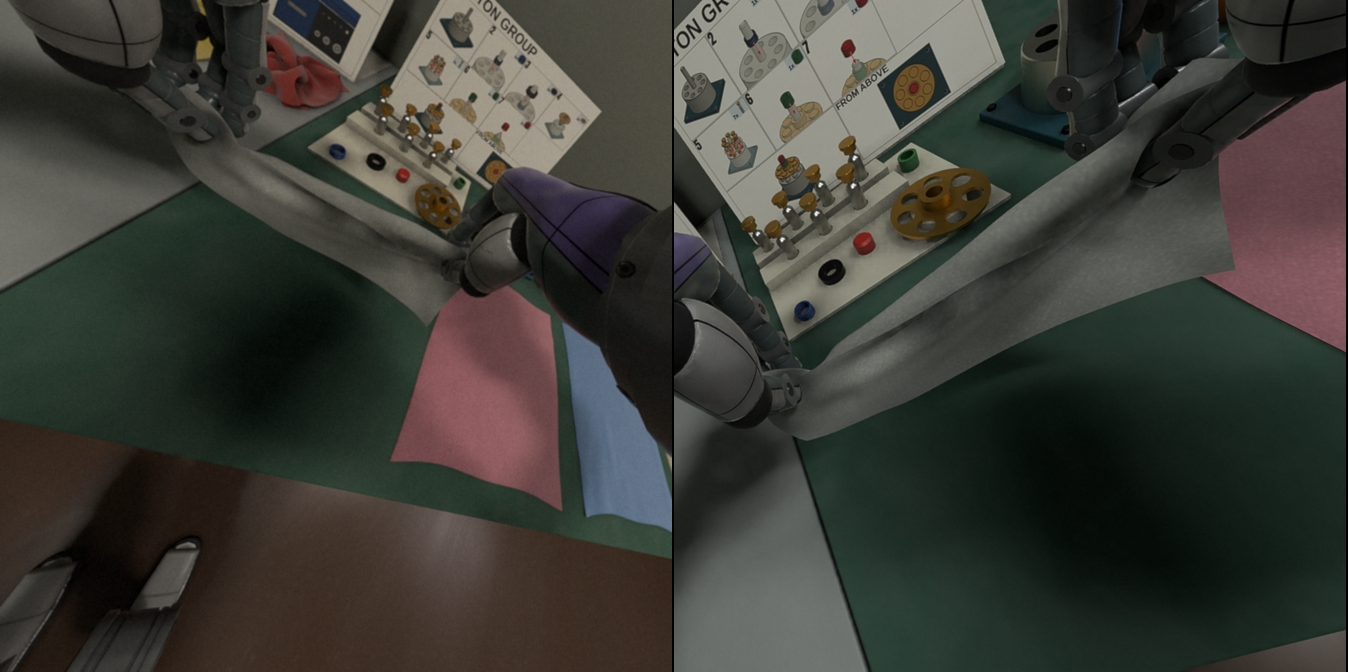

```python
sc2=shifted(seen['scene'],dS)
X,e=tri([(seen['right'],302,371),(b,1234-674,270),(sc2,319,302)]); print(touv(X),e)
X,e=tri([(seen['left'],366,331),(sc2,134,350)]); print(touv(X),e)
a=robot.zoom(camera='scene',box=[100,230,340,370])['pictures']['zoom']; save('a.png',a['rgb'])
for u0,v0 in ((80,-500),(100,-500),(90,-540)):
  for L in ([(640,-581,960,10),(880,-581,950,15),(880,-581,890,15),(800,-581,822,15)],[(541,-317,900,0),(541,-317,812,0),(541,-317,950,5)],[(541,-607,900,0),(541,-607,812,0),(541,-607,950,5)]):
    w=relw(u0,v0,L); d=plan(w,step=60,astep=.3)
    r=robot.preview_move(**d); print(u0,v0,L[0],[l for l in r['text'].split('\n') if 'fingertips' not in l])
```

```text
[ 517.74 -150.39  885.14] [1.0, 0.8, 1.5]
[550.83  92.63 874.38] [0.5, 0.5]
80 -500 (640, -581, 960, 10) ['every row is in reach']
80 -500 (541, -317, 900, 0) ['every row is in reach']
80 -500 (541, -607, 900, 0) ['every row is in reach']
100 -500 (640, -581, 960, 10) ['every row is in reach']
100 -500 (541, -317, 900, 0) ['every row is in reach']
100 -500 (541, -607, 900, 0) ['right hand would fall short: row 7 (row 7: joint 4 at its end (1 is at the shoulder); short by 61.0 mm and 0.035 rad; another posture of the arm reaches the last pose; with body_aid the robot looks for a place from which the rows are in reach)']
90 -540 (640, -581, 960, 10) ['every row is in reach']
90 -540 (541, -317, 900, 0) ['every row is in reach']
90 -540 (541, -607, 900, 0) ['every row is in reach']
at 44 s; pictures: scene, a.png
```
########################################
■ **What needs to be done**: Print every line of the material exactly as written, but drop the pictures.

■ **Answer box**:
```python
sc2=shifted(seen['scene'],dS)
X,e=tri([(seen['right'],302,371),(b,1234-674,270),(sc2,319,302)]); print(touv(X),e)
X,e=tri([(seen['left'],366,331),(sc2,134,350)]); print(touv(X),e)
a=robot.zoom(camera='scene',box=[100,230,340,370])['pictures']['zoom']; save('a.png',a['rgb'])
for u0,v0 in ((80,-500),(100,-500),(90,-540)):
  for L in ([(640,-581,960,10),(880,-581,950,15),(880,-581,890,15),(800,-581,822,15)],[(541,-317,900,0),(541,-317,812,0),(541,-317,950,5)],[(541,-607,900,0),(541,-607,812,0),(541,-607,950,5)]):
    w=relw(u0,v0,L); d=plan(w,step=60,astep=.3)
    r=robot.preview_move(**d); print(u0,v0,L[0],[l for l in r['text'].split('\n') if 'fingertips' not in l])
```

```text
[ 517.74 -150.39  885.14] [1.0, 0.8, 1.5]
[550.83  92.63 874.38] [0.5, 0.5]
80 -500 (640, -581, 960, 10) ['every row is in reach']
80 -500 (541, -317, 900, 0) ['every row is in reach']
80 -500 (541, -607, 900, 0) ['every row is in reach']
100 -500 (640, -581, 960, 10) ['every row is in reach']
100 -500 (541, -317, 900, 0) ['every row is in reach']
100 -500 (541, -607, 900, 0) ['right hand would fall short: row 7 (row 7: joint 4 at its end (1 is at the shoulder); short by 61.0 mm and 0.035 rad; another posture of the arm reaches the last pose; with body_aid the robot looks for a place from which the rows are in reach)']
90 -540 (640, -581, 960, 10) ['every row is in reach']
90 -540 (541, -317, 900, 0) ['every row is in reach']
90 -540 (541, -607, 900, 0) ['every row is in reach']
at 44 s; pictures: scene, a.png
```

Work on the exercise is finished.